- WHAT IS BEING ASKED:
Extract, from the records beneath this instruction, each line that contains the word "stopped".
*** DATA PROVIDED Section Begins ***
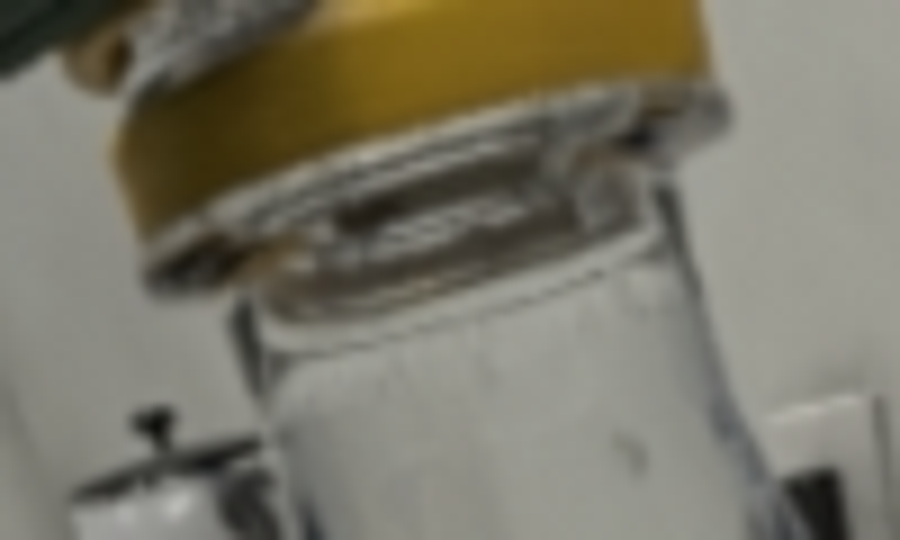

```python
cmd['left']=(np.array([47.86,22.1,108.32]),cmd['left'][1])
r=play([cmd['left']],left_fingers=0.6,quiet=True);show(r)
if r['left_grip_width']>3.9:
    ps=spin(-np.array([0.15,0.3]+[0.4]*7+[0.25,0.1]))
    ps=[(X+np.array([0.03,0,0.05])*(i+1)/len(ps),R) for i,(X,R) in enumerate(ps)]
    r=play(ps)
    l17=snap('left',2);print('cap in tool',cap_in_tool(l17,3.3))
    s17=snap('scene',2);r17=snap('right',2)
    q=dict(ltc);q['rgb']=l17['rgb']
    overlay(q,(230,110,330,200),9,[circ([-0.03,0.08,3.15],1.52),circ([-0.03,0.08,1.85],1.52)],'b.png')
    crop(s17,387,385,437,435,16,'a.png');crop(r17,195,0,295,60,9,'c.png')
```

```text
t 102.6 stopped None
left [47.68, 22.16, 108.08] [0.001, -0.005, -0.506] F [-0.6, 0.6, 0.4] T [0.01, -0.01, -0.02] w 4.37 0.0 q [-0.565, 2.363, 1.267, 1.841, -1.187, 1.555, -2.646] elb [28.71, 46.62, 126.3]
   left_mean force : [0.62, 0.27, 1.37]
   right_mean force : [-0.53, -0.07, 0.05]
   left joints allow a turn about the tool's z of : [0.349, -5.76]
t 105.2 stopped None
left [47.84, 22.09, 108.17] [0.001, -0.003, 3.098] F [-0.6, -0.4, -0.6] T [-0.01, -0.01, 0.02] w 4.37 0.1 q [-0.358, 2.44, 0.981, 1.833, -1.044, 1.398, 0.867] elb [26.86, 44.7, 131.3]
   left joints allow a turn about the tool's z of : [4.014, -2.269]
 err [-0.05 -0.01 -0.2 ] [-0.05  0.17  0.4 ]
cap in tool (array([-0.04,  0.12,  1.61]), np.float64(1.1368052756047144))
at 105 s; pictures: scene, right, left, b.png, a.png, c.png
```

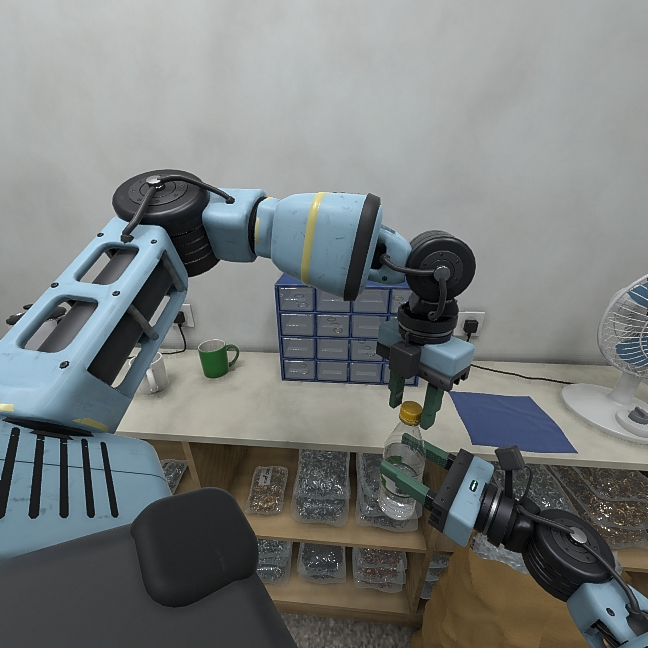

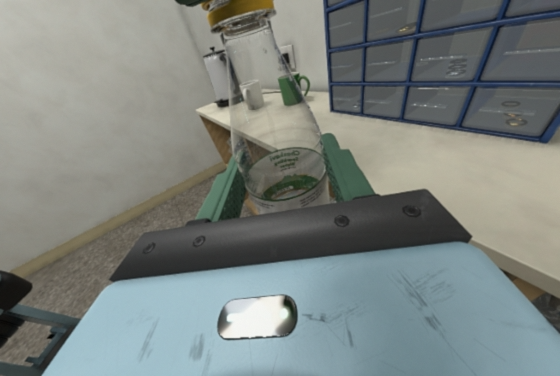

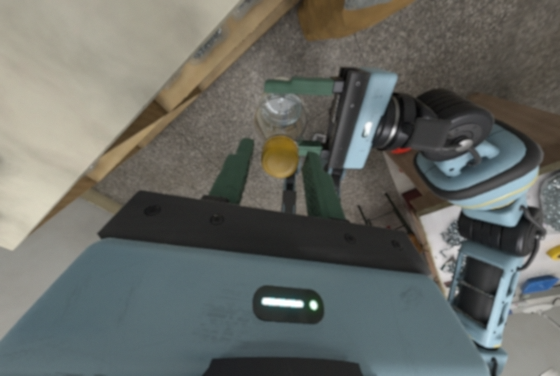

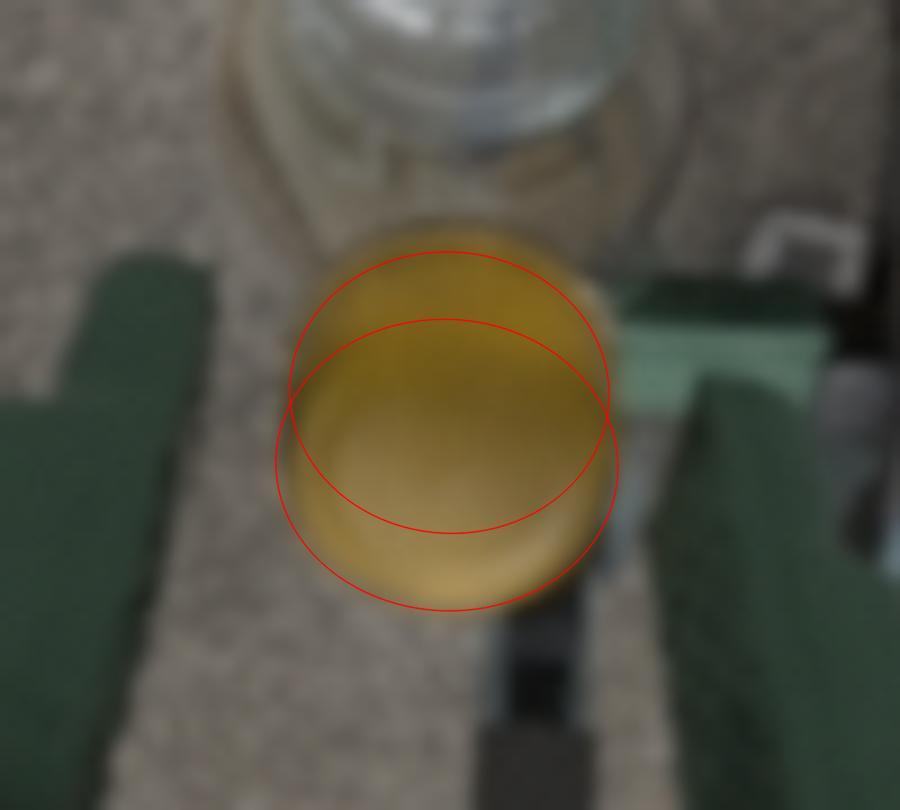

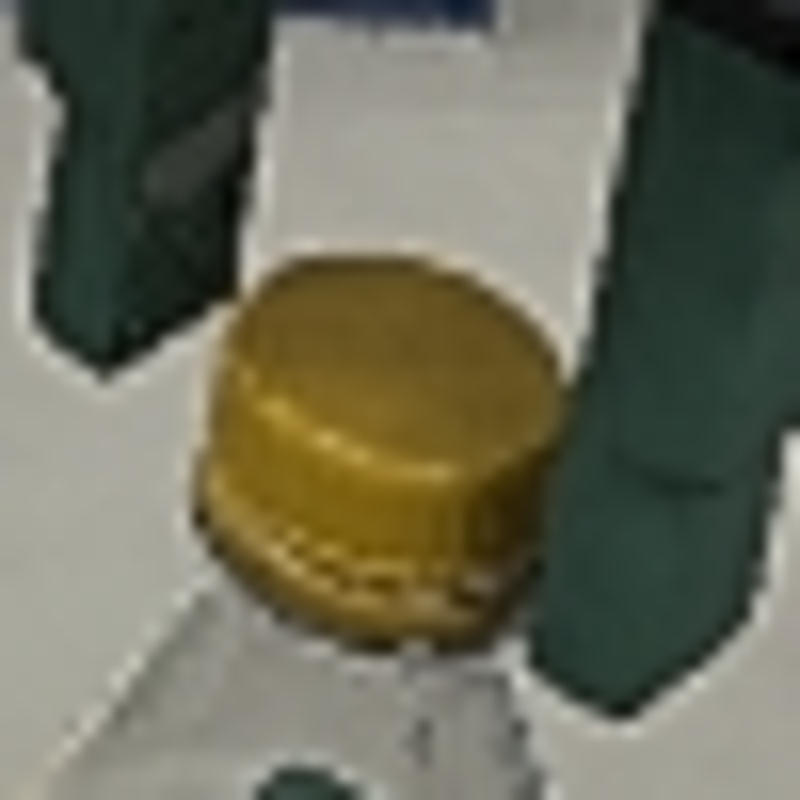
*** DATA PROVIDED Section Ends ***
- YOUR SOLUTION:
t 102.6 stopped None
t 105.2 stopped None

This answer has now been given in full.